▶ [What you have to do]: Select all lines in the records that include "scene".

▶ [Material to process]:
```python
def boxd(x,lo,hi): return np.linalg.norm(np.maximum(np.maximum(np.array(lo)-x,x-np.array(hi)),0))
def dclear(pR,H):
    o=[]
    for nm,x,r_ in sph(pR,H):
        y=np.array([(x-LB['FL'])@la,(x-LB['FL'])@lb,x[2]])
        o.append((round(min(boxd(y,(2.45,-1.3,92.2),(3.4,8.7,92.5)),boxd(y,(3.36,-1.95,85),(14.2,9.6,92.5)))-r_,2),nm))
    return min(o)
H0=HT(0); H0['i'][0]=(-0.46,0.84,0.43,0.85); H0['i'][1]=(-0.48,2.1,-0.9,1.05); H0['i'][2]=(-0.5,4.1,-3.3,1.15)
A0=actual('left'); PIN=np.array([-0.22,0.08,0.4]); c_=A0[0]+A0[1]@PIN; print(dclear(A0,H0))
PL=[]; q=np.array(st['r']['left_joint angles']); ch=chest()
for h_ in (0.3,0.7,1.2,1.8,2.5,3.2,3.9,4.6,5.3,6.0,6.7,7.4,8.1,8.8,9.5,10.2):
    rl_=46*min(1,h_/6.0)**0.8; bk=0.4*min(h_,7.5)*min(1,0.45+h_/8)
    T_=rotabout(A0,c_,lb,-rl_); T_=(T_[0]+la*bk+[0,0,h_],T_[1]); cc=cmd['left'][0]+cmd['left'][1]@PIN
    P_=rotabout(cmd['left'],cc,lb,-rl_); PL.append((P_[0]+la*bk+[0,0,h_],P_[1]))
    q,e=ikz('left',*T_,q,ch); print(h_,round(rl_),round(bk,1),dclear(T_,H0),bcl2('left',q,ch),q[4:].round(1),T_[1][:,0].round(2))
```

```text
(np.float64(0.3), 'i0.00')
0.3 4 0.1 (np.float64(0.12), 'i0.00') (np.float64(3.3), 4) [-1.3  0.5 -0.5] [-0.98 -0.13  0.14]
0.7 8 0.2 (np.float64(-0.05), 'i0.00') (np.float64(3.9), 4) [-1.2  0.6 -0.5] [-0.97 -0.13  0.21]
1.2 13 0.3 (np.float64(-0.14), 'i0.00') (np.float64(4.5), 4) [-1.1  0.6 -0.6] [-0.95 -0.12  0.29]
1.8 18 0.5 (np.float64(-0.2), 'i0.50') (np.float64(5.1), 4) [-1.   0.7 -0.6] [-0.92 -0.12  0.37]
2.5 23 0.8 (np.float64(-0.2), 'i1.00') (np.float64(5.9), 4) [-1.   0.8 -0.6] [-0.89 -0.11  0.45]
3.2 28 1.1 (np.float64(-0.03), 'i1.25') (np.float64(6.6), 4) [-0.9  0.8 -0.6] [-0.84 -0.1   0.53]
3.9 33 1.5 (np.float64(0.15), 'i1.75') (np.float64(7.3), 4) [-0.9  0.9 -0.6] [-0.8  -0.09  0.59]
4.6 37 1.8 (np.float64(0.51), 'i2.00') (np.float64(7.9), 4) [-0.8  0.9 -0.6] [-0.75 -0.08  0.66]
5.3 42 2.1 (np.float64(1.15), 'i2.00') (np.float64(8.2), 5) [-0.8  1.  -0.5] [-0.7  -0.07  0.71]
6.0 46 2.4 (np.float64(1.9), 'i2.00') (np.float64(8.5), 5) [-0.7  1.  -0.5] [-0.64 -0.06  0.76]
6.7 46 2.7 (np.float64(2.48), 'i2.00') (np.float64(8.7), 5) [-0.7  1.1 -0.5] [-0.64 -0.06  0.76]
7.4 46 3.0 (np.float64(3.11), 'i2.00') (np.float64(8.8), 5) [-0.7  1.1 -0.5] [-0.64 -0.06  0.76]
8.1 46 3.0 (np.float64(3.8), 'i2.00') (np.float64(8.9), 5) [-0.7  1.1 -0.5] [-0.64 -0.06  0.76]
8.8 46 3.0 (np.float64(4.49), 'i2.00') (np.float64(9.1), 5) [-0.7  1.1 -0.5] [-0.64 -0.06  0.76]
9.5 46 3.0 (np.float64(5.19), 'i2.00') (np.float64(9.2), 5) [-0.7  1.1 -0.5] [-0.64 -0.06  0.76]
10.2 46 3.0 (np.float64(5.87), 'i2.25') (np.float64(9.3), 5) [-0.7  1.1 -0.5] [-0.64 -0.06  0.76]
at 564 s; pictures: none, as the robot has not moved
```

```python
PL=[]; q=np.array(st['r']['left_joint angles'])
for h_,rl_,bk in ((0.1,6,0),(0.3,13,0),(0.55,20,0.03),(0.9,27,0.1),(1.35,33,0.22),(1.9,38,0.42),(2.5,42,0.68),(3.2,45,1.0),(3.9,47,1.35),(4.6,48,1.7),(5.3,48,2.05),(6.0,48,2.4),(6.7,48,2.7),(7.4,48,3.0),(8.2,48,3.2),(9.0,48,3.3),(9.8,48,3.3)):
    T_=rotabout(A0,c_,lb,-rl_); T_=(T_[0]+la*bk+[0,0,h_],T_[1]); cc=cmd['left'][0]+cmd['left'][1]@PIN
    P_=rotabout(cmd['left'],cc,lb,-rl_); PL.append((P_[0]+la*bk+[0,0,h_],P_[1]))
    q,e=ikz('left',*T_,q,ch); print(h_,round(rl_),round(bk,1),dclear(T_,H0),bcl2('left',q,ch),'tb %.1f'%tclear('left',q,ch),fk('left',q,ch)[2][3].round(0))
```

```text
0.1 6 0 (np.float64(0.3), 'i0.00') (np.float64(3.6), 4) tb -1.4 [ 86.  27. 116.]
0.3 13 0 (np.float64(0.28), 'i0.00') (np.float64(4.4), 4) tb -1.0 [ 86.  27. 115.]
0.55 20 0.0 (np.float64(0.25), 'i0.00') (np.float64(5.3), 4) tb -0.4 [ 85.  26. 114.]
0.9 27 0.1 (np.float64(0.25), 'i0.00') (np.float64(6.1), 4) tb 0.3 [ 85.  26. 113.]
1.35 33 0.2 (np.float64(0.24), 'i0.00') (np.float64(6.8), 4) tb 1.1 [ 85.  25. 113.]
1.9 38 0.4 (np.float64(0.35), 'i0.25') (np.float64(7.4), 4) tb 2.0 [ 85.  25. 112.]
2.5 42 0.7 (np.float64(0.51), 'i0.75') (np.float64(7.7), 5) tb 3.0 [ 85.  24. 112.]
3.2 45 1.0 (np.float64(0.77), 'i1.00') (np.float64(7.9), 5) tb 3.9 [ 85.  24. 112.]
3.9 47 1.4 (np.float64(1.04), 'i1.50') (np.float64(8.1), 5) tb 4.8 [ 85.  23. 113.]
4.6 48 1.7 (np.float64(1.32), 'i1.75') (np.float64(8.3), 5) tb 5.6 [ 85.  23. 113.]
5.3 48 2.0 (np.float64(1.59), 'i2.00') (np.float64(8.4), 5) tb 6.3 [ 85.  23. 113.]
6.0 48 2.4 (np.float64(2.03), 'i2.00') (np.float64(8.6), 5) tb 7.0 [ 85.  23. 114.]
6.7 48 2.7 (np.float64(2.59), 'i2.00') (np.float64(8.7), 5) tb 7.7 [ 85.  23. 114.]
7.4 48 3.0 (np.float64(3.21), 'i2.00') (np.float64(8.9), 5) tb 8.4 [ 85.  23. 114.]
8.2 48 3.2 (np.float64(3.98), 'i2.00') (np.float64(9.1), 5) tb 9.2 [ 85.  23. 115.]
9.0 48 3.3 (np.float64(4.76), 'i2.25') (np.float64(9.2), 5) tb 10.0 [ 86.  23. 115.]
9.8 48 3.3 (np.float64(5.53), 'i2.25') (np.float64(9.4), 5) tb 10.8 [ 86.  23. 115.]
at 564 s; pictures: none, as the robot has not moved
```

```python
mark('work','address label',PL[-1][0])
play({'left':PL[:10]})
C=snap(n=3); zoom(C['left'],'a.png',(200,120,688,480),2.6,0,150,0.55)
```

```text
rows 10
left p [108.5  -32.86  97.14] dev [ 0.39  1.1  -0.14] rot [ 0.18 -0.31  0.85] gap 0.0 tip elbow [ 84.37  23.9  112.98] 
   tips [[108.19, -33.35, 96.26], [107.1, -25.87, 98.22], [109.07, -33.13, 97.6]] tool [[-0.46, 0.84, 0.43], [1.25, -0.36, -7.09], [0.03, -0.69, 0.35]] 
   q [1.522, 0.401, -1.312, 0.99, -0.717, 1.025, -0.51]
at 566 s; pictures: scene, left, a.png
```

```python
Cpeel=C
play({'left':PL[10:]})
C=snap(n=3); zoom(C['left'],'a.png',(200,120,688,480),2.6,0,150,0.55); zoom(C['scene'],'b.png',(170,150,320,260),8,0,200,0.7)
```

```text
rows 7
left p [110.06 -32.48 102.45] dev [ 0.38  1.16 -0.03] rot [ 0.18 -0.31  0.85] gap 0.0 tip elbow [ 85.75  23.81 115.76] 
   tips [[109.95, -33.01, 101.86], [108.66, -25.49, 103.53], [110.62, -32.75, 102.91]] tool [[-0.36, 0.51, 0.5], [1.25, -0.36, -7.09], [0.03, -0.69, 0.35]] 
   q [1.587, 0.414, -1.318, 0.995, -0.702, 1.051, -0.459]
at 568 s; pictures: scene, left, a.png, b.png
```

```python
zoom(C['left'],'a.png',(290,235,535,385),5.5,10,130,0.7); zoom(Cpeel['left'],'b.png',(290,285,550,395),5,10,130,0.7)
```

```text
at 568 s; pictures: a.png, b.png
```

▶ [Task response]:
at 566 s; pictures: scene, left, a.png
C=snap(n=3); zoom(C['left'],'a.png',(200,120,688,480),2.6,0,150,0.55); zoom(C['scene'],'b.png',(170,150,320,260),8,0,200,0.7)
at 568 s; pictures: scene, left, a.png, b.png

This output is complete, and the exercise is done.